Sterling K. Brown Reveals Ryan Michelle Bathe's Mother Didn't Like Him At First
During their sit-down interview for the Black Love series, Sterling revealed that Ryan's mother wasn't a fan of him, which caused friction in their relationship.
2024: Sterling K. Brown & Ryan Michelle Bathe Explain How Jennifer Lopez Once Broke Them Up
While visiting The Jennifer Hudson Show, Sterling and Ryan share their hilarious Jennifer Lopez break-up story. "We had just gone out, we were living in New York City, we were in grad school, and we had gone to see a Broadway play and we came back to my place and my roommate was playing the ["Love Don't Cost A Thing"] video on MTV," Sterling said.
"Now I'm a fan of Jennifer Lopez's dancing, and I was watching the video and I knew my young...21, 22-year-old girlfriend was looking at me watch the video.

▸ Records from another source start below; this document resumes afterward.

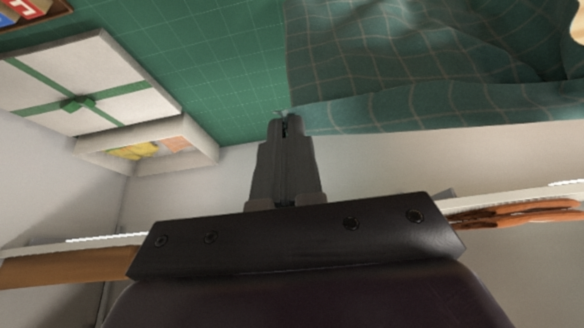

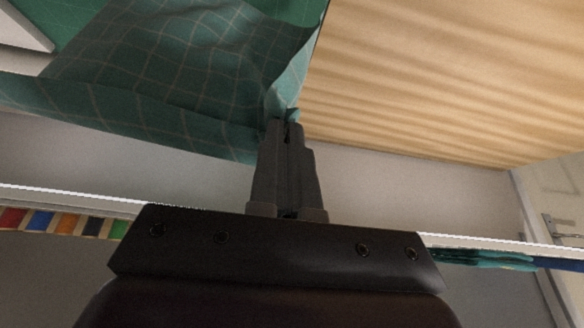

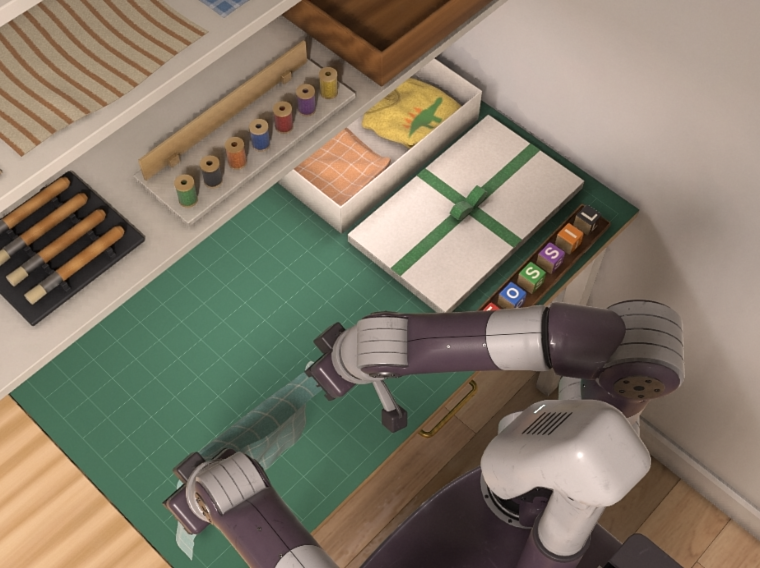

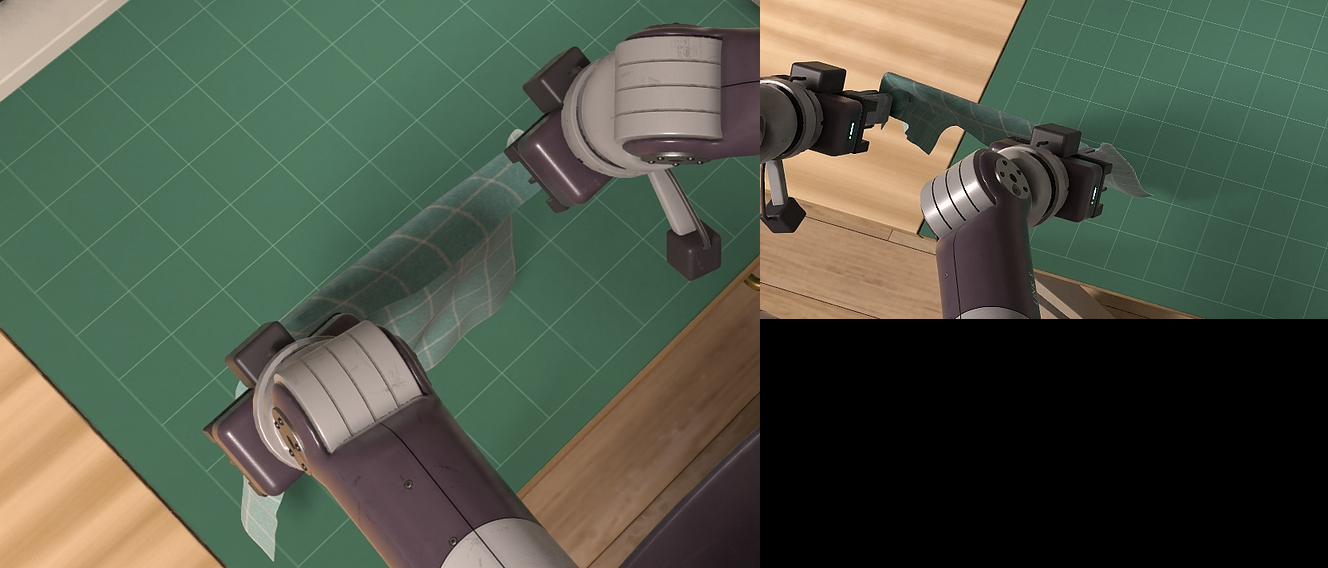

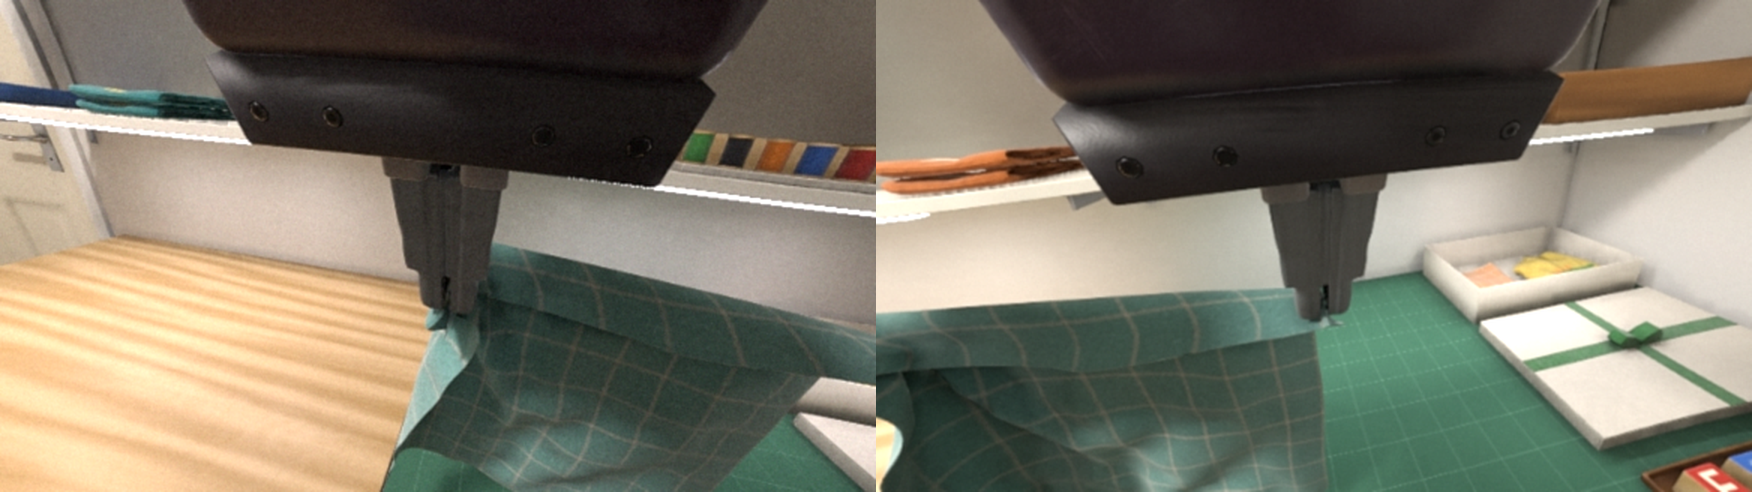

And I know I'm not supposed to have a reaction. In trying NOT to have a reaction, what had happened was, my eyes began to water."
Ryan jumped in, "Otherwise known as, TEARS! I turn around and my boyfriend is weeping, tears like big fat [tears]. And I'm looking and she's just a shakin' and a shimming, and he's just crying. I said 'Oh no, I got to go.' "
2024: Sterling K. Brown & Ryan Michelle Bathe Launch Their Podcast, We Don't Always Agree
The couple launched their podcast, We Don't Always Agree, where they disclose more intimate details about their love story.